Posted by danbolser on 20 Apr 2009 at 17:17 GMT

Well, we can't really send someone to prison for a crime that they
didn't consciously commit... And if it was a crime born of their
genetic predetermination, how can we say that they consciously chose
to commit the crime?

So should we screen people who are applying for jobs where their risk
taking behaviour may put them in a position of legal responsibility?
Or should we screen the general population and send that fraction of
them to the state funded 'school for the financially challenged'? Or
do we send them to prison without trial based on their genetic guilt?
Or do we unerringly rely on our sanctified concept of the Individual
in society, and ignore such behavioural genetic risk factors?

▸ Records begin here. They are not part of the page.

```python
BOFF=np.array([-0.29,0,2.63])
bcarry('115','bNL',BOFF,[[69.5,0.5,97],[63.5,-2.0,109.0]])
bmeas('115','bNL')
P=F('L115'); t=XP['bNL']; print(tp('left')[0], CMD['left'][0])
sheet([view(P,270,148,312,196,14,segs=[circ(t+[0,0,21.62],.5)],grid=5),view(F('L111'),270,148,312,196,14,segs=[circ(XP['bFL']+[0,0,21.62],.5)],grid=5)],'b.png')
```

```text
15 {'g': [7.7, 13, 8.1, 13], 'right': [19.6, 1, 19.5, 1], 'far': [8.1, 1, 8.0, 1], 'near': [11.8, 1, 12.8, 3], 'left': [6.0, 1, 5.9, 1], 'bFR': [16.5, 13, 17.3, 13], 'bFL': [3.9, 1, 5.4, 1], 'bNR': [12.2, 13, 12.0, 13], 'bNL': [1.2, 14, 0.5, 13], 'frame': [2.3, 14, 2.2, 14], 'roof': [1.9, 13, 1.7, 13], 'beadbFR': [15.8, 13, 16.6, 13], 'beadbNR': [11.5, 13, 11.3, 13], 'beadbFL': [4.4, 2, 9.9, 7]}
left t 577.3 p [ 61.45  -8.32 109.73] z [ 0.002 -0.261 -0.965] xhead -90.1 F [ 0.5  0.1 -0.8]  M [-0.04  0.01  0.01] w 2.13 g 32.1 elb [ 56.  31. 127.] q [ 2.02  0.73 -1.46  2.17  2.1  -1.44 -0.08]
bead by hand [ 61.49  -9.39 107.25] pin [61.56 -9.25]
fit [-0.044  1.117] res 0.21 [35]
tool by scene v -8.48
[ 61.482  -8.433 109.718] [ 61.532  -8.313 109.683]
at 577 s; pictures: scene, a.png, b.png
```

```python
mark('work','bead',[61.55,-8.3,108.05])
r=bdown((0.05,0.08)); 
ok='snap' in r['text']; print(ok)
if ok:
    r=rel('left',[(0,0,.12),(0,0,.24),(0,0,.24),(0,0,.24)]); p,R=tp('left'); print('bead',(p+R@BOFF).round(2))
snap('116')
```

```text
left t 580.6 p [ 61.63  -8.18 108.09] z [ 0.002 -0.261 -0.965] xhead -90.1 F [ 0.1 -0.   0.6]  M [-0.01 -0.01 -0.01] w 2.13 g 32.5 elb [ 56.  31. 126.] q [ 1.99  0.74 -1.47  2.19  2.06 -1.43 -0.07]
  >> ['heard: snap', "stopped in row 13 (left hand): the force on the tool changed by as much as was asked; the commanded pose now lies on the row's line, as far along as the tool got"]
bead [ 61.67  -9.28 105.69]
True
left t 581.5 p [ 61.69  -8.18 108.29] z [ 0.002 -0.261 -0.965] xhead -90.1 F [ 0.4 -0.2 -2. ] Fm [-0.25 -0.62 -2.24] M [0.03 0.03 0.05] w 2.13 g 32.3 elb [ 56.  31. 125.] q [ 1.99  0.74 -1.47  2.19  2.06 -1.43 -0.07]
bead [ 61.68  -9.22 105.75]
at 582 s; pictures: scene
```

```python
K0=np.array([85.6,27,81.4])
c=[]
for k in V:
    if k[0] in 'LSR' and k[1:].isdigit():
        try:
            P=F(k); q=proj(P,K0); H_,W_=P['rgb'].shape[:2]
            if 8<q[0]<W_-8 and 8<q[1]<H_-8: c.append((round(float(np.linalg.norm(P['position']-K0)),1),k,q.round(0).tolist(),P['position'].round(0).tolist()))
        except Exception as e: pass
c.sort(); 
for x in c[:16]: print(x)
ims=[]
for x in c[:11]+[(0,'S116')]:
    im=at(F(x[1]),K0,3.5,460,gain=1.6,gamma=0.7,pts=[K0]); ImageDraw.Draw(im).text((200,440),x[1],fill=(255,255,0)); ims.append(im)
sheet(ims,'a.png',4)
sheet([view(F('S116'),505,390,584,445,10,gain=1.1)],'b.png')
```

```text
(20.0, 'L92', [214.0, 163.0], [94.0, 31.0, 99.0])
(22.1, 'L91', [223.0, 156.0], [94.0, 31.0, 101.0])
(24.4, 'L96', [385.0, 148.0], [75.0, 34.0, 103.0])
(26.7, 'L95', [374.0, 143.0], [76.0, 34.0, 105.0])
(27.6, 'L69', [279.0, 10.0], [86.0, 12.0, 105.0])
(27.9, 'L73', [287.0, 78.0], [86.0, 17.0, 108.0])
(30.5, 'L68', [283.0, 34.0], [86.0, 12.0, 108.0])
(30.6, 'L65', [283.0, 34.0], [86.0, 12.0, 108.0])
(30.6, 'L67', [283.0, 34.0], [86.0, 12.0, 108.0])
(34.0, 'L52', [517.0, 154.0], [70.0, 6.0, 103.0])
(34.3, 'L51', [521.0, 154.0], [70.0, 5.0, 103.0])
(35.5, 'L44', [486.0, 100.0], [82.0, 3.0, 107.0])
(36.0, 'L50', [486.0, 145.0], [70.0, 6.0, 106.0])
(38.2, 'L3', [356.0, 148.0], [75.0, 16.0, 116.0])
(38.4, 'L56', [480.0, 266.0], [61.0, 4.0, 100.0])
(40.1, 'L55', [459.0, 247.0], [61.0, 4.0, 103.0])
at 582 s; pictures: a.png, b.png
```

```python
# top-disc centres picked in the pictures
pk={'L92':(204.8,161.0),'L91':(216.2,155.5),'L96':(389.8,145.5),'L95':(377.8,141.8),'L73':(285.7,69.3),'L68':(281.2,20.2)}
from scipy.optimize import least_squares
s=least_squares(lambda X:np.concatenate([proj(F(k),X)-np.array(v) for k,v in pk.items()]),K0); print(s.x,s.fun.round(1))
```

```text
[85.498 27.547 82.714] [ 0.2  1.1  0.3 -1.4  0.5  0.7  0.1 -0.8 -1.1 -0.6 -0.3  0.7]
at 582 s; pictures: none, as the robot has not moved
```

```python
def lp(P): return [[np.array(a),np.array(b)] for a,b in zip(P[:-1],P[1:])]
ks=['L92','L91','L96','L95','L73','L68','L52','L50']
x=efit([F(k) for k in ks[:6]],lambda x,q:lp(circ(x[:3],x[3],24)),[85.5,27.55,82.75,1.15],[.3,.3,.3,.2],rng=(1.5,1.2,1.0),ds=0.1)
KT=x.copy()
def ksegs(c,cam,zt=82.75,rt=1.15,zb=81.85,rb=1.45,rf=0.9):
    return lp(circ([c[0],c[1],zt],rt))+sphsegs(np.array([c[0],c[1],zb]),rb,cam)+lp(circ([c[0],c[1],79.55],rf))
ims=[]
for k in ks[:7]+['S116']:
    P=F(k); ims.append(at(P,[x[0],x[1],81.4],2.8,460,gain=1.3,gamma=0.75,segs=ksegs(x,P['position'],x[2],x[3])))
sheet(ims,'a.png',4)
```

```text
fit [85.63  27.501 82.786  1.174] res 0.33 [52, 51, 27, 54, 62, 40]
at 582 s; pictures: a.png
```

Or perhaps such determinants will always be so marginal that they will
never require us to rethink our notion of the Individual.

What do you think?


More generally, how do we even begin to reconcile a legal system based
on the notion of culpability with such findings from behavioural
genetics? Should we bury our heads in the sand and say that some
things were never meant to be known ... or do we increasingly look for
genetic determinants of socially significant behaviours and leave the
discussion of the ramifications to 'somebody else'?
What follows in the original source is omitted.